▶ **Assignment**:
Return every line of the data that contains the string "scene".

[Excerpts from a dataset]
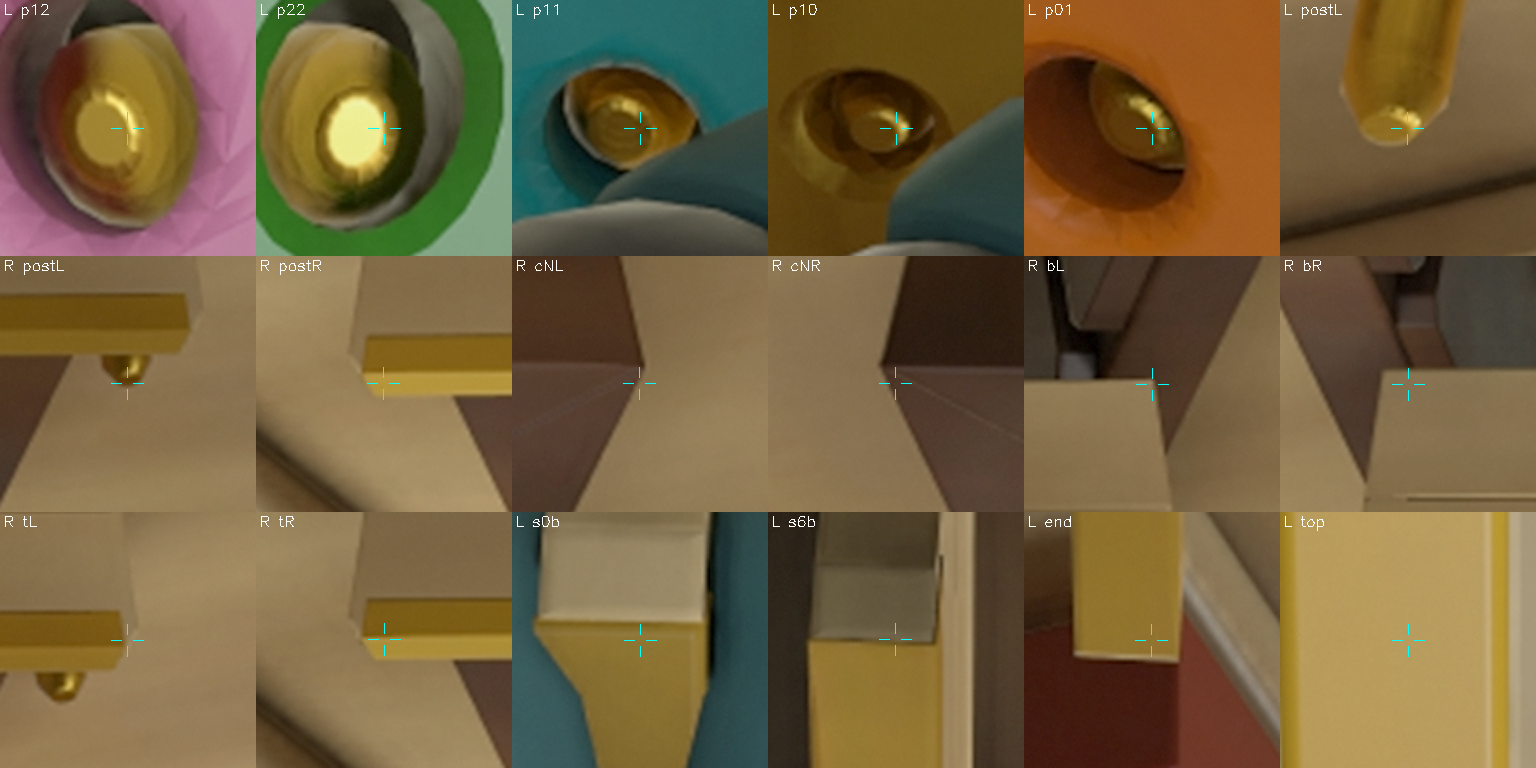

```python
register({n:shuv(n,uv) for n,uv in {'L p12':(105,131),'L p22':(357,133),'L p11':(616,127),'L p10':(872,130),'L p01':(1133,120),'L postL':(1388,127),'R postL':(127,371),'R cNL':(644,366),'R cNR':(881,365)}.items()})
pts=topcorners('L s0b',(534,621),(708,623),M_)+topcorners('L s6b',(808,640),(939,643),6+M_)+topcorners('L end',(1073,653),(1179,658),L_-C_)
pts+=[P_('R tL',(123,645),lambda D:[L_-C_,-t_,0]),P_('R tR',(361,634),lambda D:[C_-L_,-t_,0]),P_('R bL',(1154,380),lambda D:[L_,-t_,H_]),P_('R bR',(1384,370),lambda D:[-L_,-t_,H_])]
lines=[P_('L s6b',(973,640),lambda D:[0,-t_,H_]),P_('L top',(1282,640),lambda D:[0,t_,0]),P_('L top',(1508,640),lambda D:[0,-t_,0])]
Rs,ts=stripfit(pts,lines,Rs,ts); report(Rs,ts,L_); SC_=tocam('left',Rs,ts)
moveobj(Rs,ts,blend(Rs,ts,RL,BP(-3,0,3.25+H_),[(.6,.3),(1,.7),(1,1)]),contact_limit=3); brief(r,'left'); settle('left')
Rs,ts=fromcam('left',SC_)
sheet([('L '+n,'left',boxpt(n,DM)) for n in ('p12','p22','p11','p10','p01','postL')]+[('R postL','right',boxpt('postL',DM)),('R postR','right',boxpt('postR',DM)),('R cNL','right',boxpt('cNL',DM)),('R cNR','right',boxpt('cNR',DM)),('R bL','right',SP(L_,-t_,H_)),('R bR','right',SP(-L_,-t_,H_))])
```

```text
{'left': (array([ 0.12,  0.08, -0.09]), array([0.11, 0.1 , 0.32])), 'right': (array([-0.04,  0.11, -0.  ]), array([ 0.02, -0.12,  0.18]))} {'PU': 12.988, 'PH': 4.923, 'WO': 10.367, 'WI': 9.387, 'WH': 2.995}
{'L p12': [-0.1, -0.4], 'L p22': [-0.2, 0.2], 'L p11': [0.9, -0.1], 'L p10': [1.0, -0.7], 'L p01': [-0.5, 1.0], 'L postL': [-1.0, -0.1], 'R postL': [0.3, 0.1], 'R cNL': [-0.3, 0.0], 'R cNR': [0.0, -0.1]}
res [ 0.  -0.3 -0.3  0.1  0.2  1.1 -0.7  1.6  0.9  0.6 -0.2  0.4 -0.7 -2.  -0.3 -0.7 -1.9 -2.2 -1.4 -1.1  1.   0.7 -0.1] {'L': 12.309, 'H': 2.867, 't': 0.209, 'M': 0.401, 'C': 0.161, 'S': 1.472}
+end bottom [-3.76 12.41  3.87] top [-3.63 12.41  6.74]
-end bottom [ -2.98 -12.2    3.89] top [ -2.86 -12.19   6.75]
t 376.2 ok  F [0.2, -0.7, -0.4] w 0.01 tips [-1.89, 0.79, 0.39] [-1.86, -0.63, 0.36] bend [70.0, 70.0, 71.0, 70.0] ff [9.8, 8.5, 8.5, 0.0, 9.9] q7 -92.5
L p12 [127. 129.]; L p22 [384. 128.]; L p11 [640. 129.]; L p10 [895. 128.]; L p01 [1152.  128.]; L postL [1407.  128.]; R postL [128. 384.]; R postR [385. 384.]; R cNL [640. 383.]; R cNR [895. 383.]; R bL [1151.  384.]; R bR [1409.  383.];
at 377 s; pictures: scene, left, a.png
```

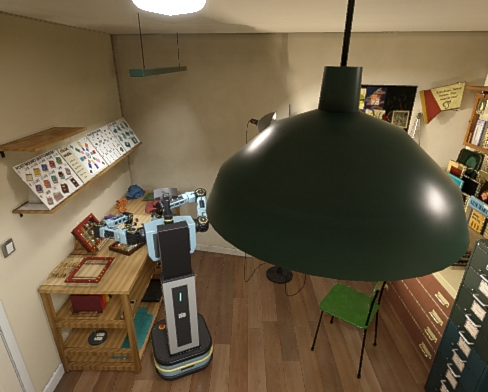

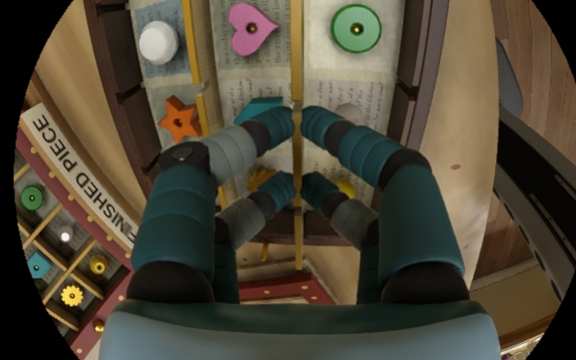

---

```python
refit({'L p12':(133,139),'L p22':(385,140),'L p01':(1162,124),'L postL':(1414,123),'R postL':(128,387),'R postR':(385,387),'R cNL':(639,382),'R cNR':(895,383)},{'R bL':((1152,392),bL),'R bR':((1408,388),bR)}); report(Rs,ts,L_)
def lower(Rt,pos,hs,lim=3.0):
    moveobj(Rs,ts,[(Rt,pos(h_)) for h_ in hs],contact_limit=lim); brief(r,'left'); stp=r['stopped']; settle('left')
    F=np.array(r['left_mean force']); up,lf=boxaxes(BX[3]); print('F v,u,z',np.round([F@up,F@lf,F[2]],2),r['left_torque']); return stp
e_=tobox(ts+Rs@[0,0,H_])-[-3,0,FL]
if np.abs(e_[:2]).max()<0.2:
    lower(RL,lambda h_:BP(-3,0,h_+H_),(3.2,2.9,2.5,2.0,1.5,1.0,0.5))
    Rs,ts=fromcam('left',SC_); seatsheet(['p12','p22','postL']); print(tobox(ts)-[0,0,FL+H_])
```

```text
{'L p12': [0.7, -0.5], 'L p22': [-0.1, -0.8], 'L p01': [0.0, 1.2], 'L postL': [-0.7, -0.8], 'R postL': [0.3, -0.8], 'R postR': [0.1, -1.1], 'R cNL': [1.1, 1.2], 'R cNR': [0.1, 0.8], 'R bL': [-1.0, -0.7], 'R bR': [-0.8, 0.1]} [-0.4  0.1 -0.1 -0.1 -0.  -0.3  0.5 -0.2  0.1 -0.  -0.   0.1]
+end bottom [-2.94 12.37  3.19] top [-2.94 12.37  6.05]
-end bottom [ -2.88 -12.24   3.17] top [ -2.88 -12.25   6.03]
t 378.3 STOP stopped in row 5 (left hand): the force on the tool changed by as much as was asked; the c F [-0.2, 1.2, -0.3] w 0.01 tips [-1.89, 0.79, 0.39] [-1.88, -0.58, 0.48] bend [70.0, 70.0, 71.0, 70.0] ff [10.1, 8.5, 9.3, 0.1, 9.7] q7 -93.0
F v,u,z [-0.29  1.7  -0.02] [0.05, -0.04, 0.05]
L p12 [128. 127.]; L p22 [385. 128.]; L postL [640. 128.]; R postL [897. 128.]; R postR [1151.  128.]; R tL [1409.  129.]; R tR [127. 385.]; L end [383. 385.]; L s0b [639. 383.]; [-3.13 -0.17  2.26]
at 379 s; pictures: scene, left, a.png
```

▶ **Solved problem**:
at 377 s; pictures: scene, left, a.png
at 379 s; pictures: scene, left, a.png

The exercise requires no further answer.